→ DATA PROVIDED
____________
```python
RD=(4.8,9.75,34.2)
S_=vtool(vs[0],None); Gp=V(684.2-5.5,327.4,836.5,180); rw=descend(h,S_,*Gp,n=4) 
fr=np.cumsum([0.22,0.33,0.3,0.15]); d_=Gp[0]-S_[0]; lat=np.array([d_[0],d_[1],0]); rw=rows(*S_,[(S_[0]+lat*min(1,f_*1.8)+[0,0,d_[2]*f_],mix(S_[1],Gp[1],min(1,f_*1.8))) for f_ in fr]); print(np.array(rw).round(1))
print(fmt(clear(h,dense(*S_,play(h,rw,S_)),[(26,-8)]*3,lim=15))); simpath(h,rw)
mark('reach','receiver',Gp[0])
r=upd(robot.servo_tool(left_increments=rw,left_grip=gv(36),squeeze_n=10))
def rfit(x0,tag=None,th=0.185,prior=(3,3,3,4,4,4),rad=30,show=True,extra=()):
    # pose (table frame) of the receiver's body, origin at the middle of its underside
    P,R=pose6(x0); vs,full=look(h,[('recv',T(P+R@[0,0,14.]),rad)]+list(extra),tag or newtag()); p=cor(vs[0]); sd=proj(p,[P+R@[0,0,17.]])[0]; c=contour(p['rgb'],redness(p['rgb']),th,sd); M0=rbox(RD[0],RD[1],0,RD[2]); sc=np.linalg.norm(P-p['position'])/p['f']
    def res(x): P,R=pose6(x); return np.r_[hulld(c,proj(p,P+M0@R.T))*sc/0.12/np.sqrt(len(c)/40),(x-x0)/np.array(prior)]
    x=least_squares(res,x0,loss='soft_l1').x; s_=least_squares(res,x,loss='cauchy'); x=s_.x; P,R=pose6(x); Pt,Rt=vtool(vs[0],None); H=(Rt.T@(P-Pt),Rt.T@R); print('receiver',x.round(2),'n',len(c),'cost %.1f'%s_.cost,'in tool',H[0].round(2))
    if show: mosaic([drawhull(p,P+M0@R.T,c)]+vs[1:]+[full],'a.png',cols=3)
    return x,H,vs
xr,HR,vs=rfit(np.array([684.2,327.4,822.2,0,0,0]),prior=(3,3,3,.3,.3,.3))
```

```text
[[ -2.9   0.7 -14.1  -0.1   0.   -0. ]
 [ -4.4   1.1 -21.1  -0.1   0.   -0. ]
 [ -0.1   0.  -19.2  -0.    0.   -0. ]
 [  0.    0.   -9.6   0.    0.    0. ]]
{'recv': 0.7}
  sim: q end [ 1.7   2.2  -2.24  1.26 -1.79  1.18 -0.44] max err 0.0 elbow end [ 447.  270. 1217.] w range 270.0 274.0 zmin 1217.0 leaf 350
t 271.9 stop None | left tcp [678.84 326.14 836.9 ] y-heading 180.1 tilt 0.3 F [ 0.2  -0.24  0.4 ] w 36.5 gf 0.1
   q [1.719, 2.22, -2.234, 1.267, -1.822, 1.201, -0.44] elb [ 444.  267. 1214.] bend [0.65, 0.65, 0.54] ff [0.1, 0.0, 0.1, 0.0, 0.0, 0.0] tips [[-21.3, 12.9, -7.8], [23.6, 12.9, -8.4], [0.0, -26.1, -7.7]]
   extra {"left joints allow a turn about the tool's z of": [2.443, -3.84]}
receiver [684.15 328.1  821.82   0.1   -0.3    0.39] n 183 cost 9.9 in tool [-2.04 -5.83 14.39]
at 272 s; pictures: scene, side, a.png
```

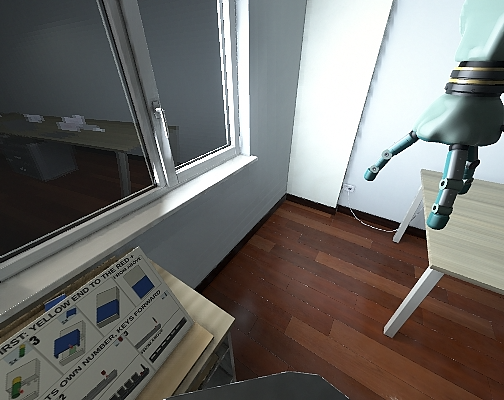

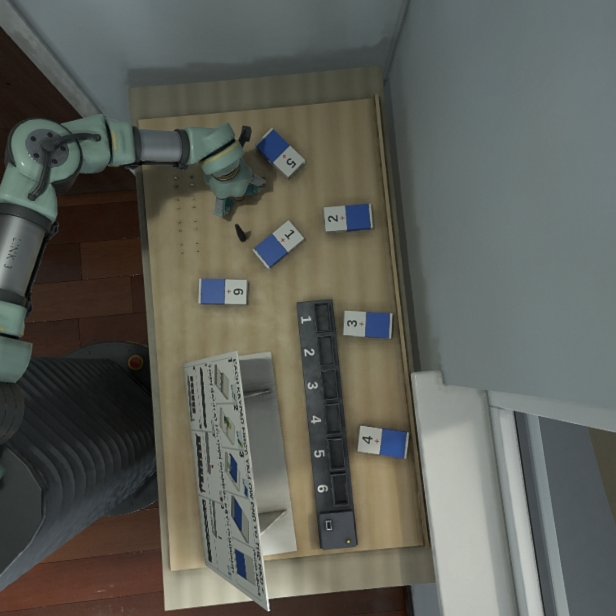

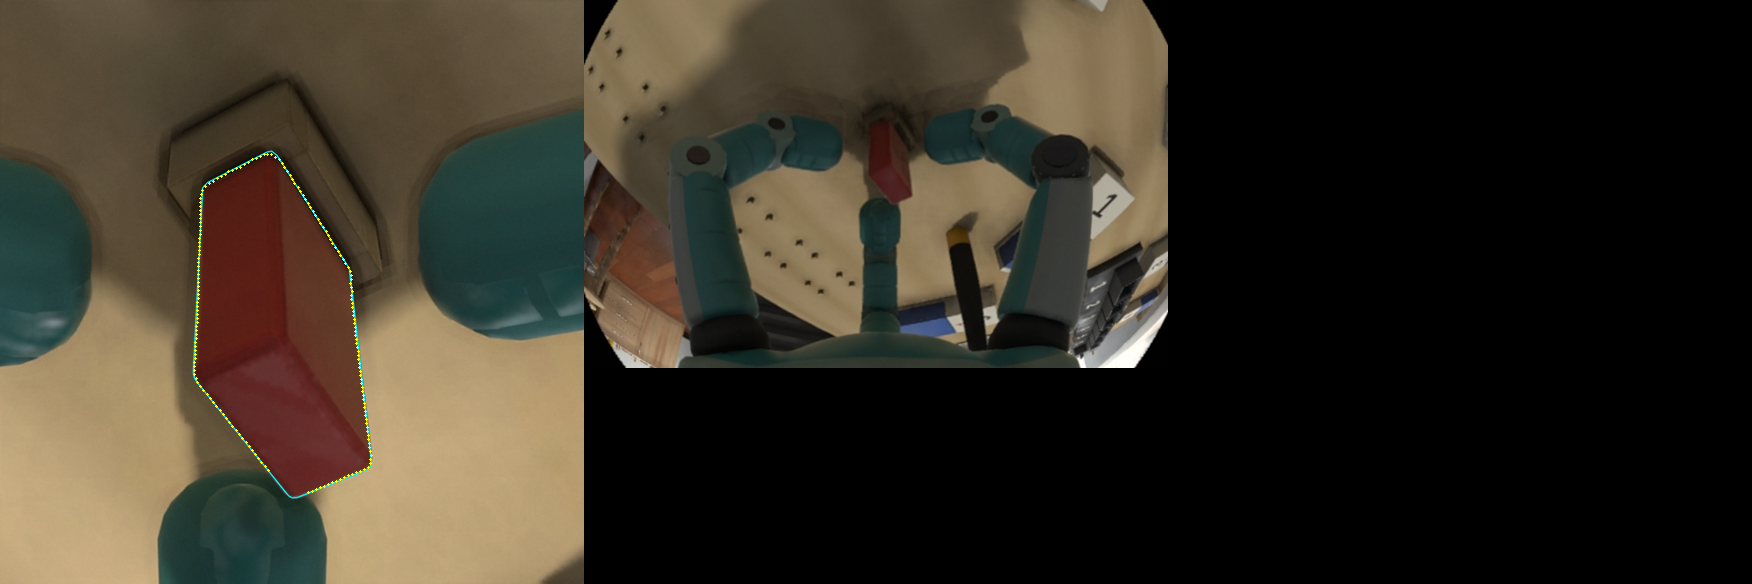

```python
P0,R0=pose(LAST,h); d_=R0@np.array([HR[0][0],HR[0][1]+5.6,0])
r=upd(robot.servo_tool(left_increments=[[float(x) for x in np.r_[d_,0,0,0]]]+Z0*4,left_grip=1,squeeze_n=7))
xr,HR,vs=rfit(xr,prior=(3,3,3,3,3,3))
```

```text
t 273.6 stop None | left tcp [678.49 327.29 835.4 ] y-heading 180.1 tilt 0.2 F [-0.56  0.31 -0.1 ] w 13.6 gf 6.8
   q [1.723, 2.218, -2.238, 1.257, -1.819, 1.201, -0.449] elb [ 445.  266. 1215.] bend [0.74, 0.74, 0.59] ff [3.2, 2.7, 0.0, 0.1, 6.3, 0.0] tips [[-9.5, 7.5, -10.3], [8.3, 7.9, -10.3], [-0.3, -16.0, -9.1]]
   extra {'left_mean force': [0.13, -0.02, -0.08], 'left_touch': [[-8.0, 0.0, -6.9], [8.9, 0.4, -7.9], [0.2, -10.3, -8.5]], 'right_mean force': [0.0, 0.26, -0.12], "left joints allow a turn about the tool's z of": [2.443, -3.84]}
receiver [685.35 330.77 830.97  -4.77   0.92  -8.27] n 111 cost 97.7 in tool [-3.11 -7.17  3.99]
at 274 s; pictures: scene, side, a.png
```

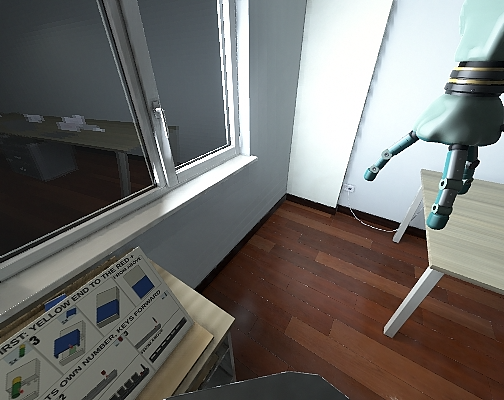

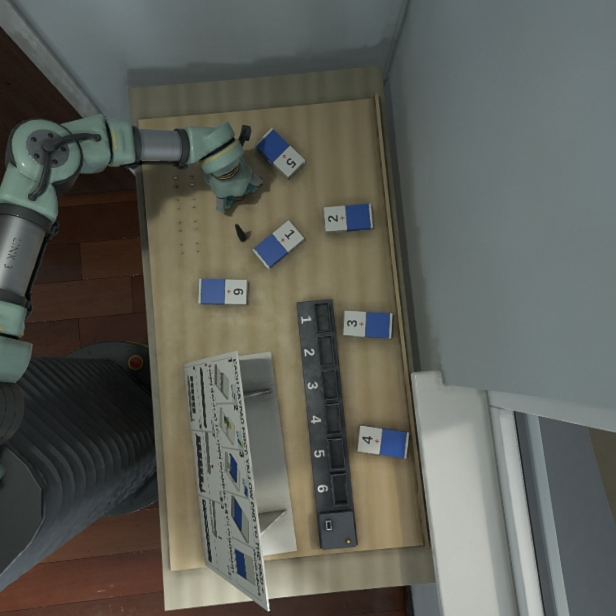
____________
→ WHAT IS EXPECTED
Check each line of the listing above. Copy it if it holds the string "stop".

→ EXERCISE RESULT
t 271.9 stop None | left tcp [678.84 326.14 836.9 ] y-heading 180.1 tilt 0.3 F [ 0.2  -0.24  0.4 ] w 36.5 gf 0.1
t 273.6 stop None | left tcp [678.49 327.29 835.4 ] y-heading 180.1 tilt 0.2 F [-0.56  0.31 -0.1 ] w 13.6 gf 6.8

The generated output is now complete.